Let’s face it, your leadership style can be hard to define, yet it’s a question you’ve probably been asked in a job interview. That’s because leadership style is one of the best ways to determine whether someone will be a good cultural fit (or cultural add).
Servant leadership is one approach that’s gaining popularity in all types of organizations. Here’s a mini guide to the concept to help demystify this trend.
Servant leaders have a serve-first mindset. They ask how they can serve their employees, instead of micromanaging or imposing on them. They unlock the employee’s potential and creativity and let them run with projects because they trust them. That is key – to become a servant leader, you must trust your employees.
The history of servant leadership
Before we explore the many benefits servant leadership can bring to your organization, it’s important to acknowledge that this isn’t a new concept. In fact, it's been around for centuries as a philosophy.
The term servant leadership came from Robert K. Greenleaf’s 1970 essay ‘The Servant as a Leader’. In this essay, Greenleaf introduces several ideals, philosophies and values that revisit the main role of a leader in a modern organization.
However, while Greenleaf revitalized the concept of servant leadership, he didn’t create it. The philosophy itself is considered ancient history. Historical figures such as Jesus of Nazareth, Mahatma Gandhi and Martin Luther King Jr. are examples of servant leadership in practice. But in fact, servant leadership could be brought back even further. Let’s journey back to 600 B.C to ancient Chinese philosopher Lao Tzu when he said: “A leader is best when people barely know he exists, when his work is done, his aim fulfilled, they will say: we did it ourselves.”
Now that we know that servant leadership is a concept that has existed for a while, let’s get into its key differentiators from the traditional approach.
What’s a traditional approach?
“Traditional leadership is more about what the employee can do for the organization,” says Michelle Thomas, Director, Development & Architecture at Kudos. “You are a cog in the machine to earn the money, and they want to know what you’re doing to help earn those dollars. Traditional leaders will consider if you are worth keeping or if you’re actually an expense for the organization.”
“Servant leadership is the complete opposite,” she continues. “It’s what can we do for you to make you happy, so you are a happy, productive member of this organization because the most productive teams are the happiest teams. The teams I’ve led that were collaborative, and happy - the teams that would have a good time together - those were the best teams and the highest performing,” says Thomas.
Servant leaders know that a motivated employee will bring better results to the organization. They use their skills and position to help individuals complete their tasks with ease. They provide the tools to employees to stay motivated and engaged, while also going above and beyond to better the person rather than the “employee.” This includes their mental health, physical health, and career development. For example, chances are that your employees already know how things work in your organization. So, why not take that into consideration and instead of telling them what to do or how to do it, you ask them “How can I help you make your job less stressful?” Once you switch it up and listen to them, you’ll be left with a better boss-employee relationship.
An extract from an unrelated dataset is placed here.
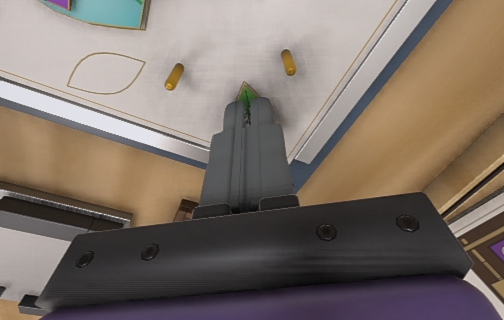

Now that we know what key differences exist between traditional and servant leadership, let’s focus on benefits any organization will see by having and supporting servant leaders, especially organizations doing it on a larger scale.
Now that we’ve explored the many benefits, let’s dive into successful organizations that are currently using this fascinating leadership method.
What do Marriott International, Starbucks, Google and Whole Foods have in common? They are all applying a servant leadership approach in their day-to-day operations. Whether it’s to offer you the best possible stay away from home or to help you decide on how to season your thanksgiving turkey, organizations across the globe have started to realize that in order to keep talent, they need to empower and recognize employees for what they do.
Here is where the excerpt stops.